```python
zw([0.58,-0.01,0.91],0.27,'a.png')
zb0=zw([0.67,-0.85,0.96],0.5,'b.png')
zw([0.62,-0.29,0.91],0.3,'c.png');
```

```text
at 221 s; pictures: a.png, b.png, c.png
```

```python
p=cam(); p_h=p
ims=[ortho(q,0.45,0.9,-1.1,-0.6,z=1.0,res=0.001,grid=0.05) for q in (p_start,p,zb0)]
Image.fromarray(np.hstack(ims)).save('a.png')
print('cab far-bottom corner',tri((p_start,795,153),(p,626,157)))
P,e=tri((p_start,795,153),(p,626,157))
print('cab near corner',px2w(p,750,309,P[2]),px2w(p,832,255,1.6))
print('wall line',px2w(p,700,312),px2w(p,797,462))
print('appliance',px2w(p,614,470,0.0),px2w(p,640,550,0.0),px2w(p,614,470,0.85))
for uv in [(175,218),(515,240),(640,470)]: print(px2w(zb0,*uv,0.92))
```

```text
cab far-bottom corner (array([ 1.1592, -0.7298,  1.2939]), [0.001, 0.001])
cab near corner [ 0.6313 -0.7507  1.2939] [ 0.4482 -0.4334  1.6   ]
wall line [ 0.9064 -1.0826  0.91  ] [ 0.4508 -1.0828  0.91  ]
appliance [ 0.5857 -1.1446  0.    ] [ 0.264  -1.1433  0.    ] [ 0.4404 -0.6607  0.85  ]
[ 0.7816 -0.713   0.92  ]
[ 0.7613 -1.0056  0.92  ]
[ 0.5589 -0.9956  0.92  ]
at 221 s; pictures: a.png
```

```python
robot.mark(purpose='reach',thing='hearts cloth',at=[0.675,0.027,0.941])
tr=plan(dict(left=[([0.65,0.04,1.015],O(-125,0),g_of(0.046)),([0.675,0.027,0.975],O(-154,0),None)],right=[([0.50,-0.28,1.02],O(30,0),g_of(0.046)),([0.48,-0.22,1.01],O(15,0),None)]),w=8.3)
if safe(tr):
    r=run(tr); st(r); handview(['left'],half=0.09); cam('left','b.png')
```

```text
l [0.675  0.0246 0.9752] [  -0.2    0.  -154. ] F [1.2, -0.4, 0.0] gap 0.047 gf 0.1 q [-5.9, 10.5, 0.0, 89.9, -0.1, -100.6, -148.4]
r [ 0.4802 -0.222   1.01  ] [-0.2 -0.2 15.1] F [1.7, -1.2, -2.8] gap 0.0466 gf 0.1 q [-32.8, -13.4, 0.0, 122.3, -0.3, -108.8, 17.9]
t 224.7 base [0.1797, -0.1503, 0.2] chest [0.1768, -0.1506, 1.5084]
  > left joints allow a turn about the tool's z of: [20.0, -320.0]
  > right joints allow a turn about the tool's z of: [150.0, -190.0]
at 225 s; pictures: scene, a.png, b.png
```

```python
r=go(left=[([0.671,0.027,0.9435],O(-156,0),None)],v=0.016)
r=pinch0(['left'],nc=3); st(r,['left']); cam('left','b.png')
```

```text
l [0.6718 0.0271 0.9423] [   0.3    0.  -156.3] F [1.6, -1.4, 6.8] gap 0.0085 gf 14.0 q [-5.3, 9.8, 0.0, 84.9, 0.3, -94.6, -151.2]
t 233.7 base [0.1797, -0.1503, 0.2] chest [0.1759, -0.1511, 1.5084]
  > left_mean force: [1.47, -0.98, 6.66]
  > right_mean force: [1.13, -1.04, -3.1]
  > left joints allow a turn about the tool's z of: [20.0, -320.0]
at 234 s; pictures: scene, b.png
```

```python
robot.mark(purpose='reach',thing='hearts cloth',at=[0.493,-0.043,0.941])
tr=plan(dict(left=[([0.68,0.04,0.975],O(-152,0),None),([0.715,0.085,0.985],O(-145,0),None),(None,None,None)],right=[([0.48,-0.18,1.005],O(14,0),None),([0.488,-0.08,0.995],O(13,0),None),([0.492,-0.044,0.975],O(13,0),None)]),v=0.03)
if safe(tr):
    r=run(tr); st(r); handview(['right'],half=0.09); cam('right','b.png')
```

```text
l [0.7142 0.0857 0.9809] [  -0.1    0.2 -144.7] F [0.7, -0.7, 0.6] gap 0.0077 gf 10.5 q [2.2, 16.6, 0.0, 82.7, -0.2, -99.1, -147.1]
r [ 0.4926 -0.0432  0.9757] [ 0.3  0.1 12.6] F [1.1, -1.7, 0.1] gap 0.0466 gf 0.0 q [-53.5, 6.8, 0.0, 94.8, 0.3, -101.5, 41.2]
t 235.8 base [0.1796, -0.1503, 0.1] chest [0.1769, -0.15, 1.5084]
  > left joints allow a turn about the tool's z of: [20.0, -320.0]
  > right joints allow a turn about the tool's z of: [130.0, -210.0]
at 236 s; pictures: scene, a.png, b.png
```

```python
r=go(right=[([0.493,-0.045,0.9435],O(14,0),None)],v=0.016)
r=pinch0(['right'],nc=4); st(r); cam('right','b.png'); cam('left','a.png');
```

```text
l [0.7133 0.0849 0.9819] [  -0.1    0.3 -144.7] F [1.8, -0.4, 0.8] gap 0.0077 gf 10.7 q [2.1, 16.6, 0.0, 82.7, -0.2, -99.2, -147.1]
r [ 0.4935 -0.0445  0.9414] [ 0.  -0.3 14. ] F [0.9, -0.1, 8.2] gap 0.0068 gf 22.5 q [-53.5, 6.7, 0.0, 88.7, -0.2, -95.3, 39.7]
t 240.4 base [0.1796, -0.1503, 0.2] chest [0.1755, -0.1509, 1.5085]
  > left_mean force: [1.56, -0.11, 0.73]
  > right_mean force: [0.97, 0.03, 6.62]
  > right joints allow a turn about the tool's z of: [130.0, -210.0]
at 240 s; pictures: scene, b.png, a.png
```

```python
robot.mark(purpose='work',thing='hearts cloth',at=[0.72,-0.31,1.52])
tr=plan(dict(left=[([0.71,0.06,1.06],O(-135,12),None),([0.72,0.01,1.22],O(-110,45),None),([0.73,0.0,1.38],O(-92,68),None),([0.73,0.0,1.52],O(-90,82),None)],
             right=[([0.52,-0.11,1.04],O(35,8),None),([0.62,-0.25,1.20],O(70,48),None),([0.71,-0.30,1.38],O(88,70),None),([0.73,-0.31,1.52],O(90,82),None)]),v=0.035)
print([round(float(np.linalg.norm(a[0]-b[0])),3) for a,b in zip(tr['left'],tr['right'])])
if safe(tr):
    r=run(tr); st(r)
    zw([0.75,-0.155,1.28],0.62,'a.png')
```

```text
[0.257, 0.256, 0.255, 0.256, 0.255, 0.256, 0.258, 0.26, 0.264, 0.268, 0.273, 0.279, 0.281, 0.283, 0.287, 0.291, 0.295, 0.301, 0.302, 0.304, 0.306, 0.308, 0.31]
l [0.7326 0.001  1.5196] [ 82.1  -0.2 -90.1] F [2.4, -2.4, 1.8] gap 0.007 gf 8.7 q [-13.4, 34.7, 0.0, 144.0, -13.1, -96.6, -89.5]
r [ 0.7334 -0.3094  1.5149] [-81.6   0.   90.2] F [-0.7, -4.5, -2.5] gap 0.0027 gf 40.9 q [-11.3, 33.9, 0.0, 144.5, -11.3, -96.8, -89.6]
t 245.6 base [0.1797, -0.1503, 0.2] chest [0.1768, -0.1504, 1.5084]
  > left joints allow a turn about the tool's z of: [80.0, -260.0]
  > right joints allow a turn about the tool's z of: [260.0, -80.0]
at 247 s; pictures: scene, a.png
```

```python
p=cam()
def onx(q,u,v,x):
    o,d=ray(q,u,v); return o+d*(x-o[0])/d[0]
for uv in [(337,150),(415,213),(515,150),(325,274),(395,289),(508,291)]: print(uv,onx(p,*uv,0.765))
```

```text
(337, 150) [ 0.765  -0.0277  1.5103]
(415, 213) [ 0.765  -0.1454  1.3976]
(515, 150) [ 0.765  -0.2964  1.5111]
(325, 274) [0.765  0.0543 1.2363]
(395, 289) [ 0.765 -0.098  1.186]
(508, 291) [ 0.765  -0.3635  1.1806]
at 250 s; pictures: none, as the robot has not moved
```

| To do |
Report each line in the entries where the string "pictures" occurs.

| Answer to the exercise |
at 221 s; pictures: a.png, b.png, c.png
at 221 s; pictures: a.png
at 225 s; pictures: scene, a.png, b.png
at 234 s; pictures: scene, b.png
at 236 s; pictures: scene, a.png, b.png
at 240 s; pictures: scene, b.png, a.png
at 247 s; pictures: scene, a.png
at 250 s; pictures: none, as the robot has not moved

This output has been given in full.